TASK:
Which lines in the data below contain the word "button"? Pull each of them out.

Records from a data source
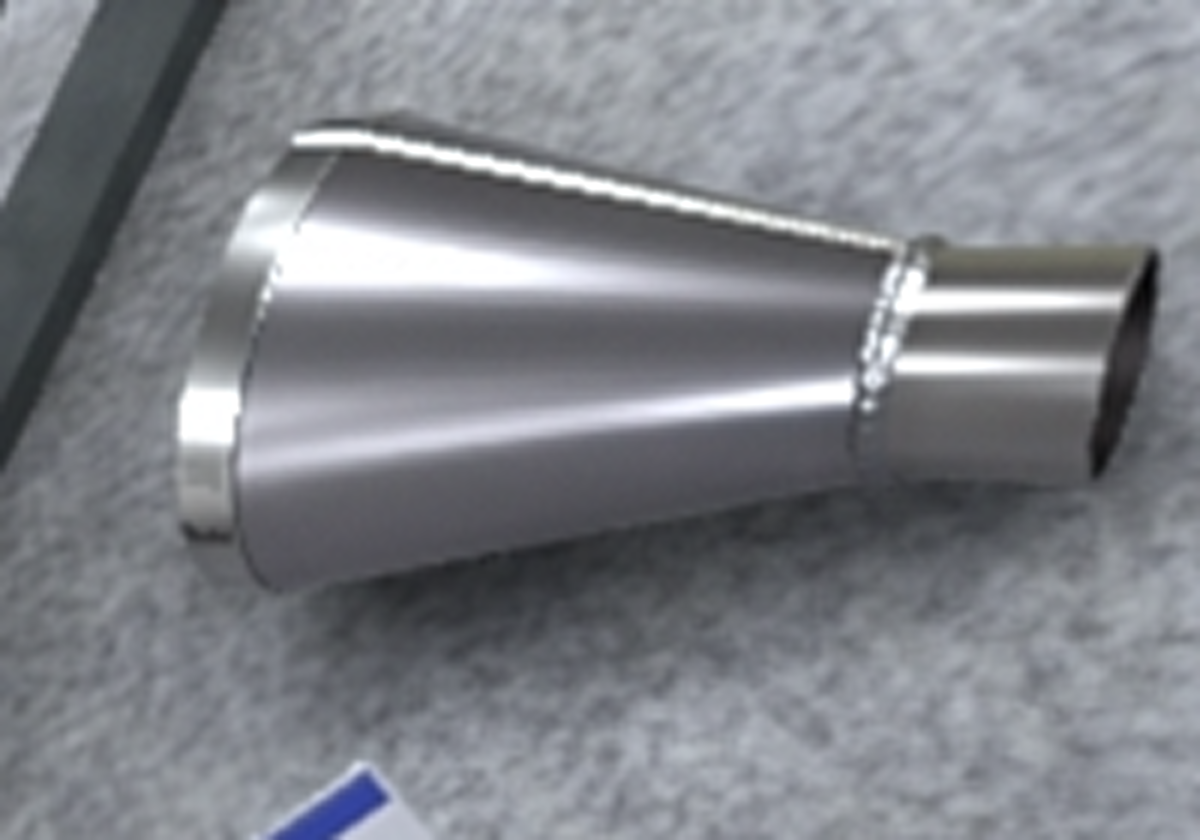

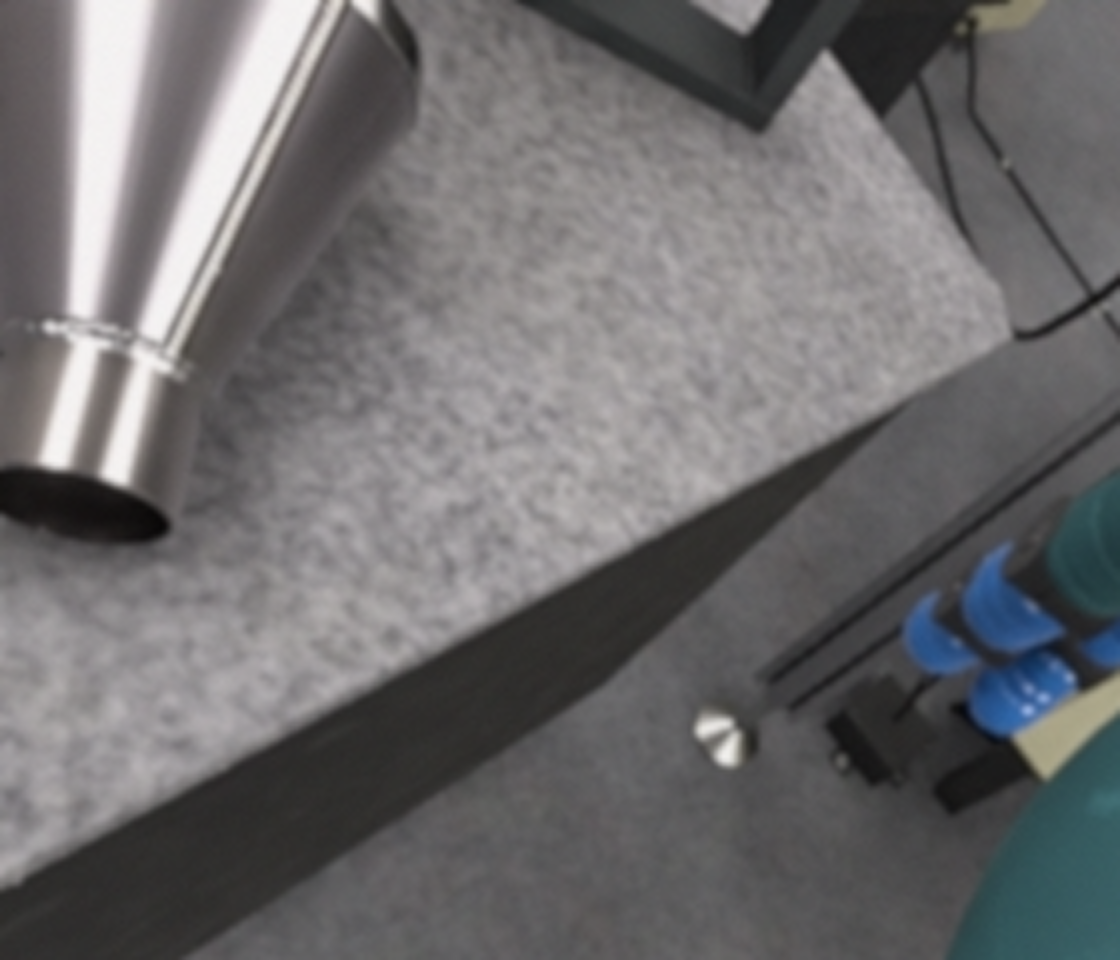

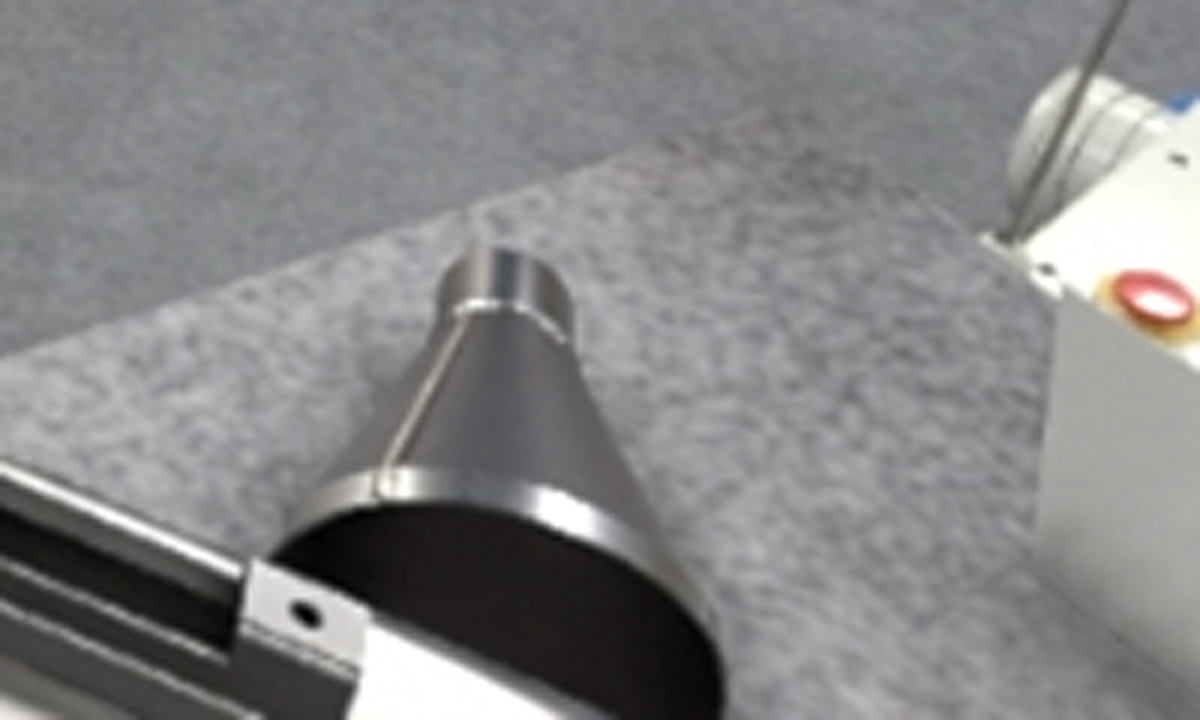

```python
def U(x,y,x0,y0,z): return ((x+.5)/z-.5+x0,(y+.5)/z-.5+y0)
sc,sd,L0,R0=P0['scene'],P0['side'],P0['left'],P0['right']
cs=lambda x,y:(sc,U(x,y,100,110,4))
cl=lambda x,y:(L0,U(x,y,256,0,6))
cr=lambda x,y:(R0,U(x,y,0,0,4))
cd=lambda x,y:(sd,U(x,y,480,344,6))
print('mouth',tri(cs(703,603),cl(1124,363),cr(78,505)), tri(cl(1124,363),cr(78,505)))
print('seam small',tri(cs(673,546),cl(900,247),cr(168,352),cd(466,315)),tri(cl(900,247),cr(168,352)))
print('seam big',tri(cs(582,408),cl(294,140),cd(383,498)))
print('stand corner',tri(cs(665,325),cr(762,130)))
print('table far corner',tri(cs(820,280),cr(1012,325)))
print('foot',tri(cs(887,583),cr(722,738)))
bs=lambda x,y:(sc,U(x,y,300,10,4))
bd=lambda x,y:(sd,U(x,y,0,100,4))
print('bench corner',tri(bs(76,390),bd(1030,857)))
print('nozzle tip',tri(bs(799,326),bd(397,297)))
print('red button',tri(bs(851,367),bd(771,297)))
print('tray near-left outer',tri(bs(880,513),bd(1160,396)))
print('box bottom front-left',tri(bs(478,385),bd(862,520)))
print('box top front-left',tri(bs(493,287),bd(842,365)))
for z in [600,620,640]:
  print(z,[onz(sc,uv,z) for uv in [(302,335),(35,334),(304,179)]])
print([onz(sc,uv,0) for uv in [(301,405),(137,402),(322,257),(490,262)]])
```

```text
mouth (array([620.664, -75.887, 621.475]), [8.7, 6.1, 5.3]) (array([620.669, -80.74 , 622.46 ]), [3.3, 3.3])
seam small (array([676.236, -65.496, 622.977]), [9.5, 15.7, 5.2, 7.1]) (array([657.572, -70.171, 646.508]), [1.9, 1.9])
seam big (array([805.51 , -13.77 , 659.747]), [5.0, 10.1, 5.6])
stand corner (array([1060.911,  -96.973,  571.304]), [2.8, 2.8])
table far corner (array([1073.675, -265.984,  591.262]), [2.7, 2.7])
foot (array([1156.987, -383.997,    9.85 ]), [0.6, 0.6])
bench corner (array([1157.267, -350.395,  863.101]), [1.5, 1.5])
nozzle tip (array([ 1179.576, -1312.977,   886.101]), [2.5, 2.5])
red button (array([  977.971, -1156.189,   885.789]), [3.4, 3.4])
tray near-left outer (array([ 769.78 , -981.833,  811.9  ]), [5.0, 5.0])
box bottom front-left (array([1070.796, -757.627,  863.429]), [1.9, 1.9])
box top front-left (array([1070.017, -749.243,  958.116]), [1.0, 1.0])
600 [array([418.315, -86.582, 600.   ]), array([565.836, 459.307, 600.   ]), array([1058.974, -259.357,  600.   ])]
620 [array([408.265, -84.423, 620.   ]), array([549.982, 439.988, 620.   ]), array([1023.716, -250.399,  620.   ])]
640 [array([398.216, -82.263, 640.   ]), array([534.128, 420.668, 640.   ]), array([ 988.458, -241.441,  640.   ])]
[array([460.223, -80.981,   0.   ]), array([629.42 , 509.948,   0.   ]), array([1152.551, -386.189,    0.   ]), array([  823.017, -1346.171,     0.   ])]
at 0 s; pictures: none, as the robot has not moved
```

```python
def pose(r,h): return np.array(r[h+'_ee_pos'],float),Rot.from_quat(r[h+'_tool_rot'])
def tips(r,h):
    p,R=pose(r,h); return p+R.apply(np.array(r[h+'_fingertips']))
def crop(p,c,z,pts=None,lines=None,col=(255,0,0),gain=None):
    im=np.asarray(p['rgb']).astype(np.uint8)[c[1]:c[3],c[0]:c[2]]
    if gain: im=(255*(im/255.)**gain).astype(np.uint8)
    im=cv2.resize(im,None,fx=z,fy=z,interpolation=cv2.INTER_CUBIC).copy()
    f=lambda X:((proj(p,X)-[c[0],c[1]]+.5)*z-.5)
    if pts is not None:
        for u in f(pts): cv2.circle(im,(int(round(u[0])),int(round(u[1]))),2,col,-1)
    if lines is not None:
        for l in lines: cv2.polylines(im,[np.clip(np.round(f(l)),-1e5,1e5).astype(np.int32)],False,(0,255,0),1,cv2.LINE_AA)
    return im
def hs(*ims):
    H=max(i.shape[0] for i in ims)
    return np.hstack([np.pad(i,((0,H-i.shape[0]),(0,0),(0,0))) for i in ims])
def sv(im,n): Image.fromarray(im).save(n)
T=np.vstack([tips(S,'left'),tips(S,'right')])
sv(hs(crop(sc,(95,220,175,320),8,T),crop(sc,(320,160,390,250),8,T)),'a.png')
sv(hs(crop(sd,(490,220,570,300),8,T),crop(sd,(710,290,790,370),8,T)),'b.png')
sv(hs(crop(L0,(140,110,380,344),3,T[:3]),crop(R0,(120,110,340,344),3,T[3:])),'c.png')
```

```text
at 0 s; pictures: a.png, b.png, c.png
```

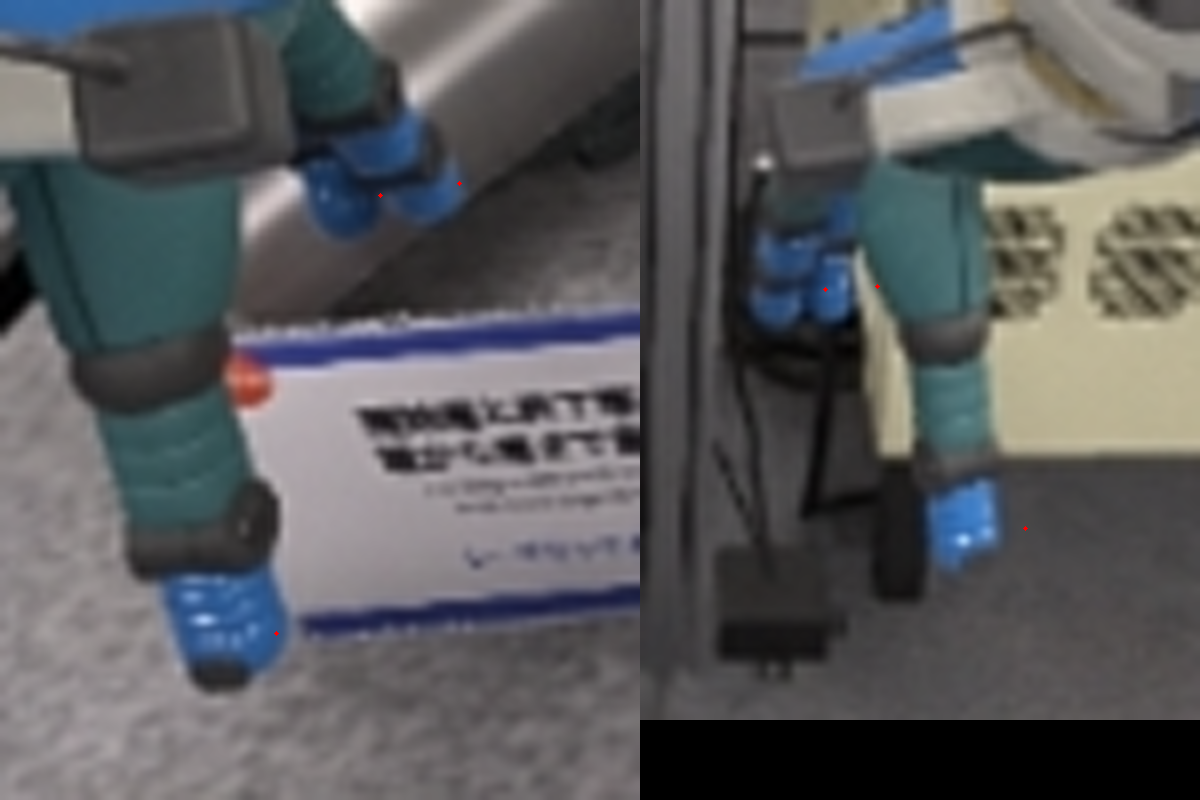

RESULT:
print('red button',tri(bs(851,367),bd(771,297)))
red button (array([  977.971, -1156.189,   885.789]), [3.4, 3.4])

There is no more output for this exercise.